While Highland Park has long offered a wide array of inventive aged expressions, Scapa only offered a 16 year old ‘house’ botting in recent years. That was replaced in 2015 by the NAS Skiren and Glansa – finished in Islay single malt casks—while 12 and 23 year old cask strength Collection editions are also available at the distillery and other Chivas visitor centers.

The Italian Chapel (Photo by Scottish Viewpoint)

Outsiders’ Orkney

Marie Stanton hails from Yorkshire; Richard Clark is a Glaswegian. So both are able to offer an outsider’s perspective of Orkney and what makes it a special place.

“If I was to recommend things for visitors—apart from coming to Highland Park, of course!—it would be to see the Italian Chapel and go down to the Orkney Inga Saga Centre and the Bu at Ophir. It all really comes to life when you see the remains of the dining hall where they used to cut each other’s heads off! Alternatively, in summer just find a secluded little beach and relax,” says Stanton.

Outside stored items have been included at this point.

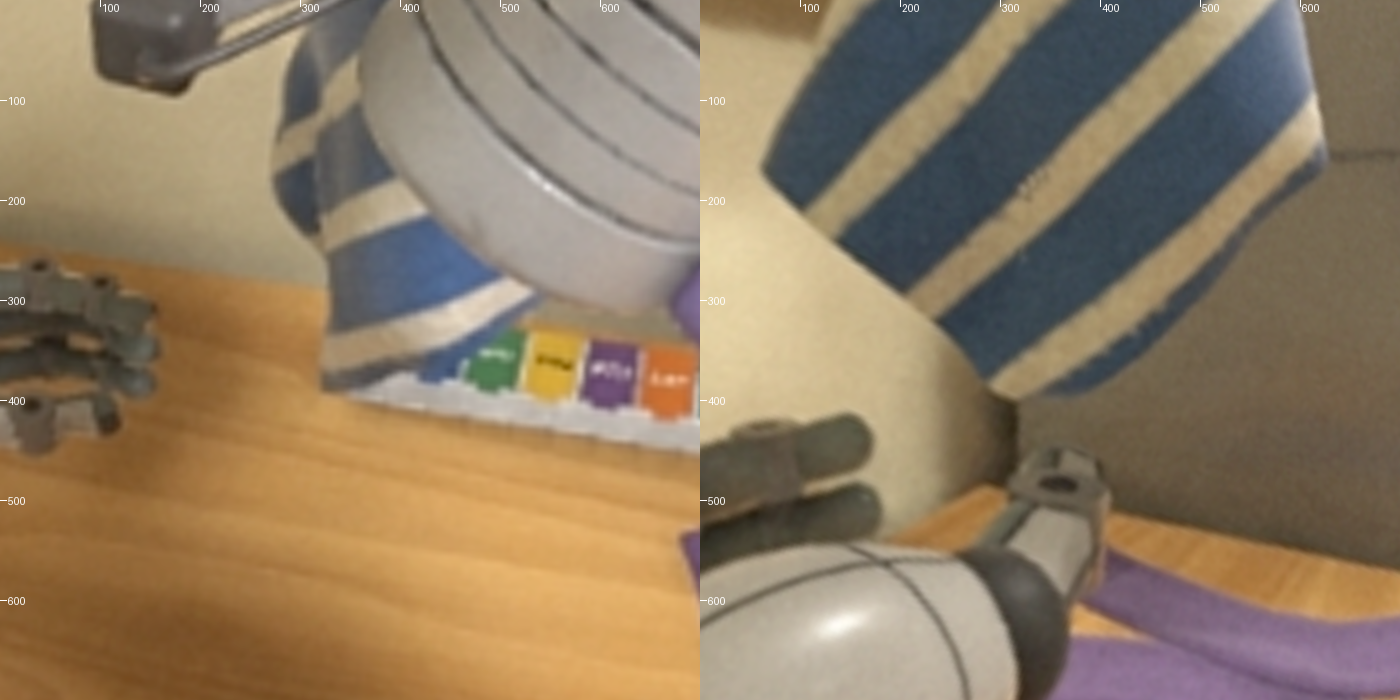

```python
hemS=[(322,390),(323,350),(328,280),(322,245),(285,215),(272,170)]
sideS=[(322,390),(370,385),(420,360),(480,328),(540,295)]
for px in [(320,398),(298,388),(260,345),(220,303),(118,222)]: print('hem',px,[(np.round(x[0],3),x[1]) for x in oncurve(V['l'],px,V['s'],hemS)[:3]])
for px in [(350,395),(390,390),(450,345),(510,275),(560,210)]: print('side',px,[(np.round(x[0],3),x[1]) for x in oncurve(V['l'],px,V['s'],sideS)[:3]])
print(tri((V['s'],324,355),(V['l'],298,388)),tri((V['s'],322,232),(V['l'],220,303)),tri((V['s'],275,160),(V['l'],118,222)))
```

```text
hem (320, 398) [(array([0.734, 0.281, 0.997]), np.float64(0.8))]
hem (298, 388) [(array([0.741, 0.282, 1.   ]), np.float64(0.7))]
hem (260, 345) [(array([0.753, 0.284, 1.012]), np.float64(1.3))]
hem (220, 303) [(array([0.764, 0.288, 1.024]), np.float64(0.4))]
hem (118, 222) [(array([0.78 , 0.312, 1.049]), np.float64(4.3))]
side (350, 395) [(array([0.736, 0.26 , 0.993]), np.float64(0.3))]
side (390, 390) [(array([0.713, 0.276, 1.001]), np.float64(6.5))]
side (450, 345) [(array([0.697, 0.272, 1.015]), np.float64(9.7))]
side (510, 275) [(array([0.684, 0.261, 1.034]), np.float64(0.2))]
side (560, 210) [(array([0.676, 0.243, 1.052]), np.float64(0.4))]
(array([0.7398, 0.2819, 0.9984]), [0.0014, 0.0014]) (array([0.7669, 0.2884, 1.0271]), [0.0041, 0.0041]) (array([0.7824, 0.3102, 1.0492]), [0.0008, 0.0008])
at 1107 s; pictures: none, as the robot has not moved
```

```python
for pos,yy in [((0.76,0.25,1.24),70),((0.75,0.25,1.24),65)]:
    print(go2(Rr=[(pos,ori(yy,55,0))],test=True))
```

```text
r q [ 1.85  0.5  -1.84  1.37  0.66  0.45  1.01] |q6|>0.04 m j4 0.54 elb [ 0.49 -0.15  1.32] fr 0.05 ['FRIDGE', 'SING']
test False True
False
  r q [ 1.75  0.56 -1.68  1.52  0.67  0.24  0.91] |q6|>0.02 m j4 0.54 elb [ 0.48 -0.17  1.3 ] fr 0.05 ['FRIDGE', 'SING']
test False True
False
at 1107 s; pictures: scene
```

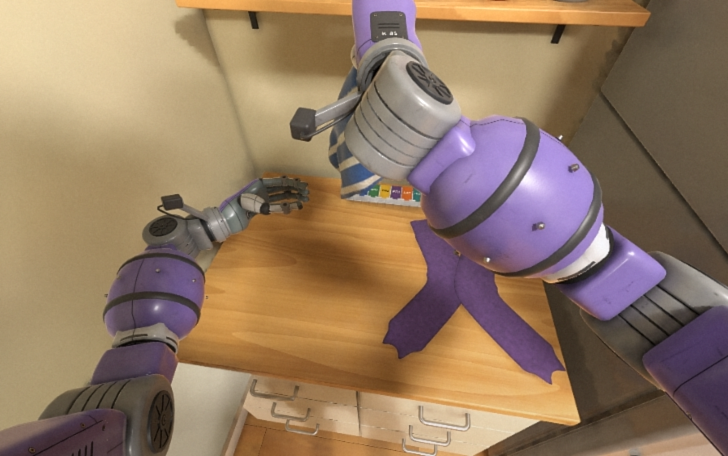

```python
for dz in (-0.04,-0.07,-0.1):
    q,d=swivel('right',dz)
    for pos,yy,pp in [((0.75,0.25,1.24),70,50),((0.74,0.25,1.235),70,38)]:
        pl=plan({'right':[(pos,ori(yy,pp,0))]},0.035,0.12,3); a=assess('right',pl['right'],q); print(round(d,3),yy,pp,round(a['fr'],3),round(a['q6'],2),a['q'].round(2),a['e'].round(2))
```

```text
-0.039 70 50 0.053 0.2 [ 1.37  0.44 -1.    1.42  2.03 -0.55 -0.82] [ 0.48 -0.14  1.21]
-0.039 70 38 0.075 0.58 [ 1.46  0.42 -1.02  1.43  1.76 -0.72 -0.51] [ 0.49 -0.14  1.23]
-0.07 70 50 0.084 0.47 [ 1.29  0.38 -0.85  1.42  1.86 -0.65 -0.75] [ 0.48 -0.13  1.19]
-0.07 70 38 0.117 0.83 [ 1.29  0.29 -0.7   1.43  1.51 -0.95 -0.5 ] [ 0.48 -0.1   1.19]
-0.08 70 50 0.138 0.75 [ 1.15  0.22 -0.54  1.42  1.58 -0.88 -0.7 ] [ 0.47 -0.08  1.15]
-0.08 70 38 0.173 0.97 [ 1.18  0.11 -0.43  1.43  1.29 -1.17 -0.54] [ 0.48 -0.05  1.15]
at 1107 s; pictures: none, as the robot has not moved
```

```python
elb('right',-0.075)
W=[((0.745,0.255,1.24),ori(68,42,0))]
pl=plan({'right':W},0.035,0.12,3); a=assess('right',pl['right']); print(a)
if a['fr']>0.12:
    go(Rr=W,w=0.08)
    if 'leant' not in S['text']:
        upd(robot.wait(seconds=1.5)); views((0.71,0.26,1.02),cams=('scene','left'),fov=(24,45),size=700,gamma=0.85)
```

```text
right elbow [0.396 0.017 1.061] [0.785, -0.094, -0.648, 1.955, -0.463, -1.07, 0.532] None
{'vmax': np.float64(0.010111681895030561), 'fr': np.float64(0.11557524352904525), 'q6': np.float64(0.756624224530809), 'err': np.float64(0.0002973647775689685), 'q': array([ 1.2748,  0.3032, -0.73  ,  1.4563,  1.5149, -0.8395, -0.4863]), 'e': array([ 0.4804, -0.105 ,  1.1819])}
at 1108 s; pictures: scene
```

Richard Clark recalls that, “The first time I came, back in 2004, it was summer, the time of all the local agricultural shows, and I was listening to BBC Radio Orkney. The presenter spoke about ‘chow chimping,’ which I thought must have something to do with a breed of dog and monkeys. It turned out he meant ‘show-jumping,’ so I had to learn the local dialect pretty quick!

“I love the sea, as a west-coaster, and the history of Orkney is phenomenal. You’ve got all the nautical history of Scapa Flow itself, right next to the distillery. If you get the chance you should go along to Broch of Birsay early in the year. The rocks stand 120 feet in the air and waves will be breaking over them!”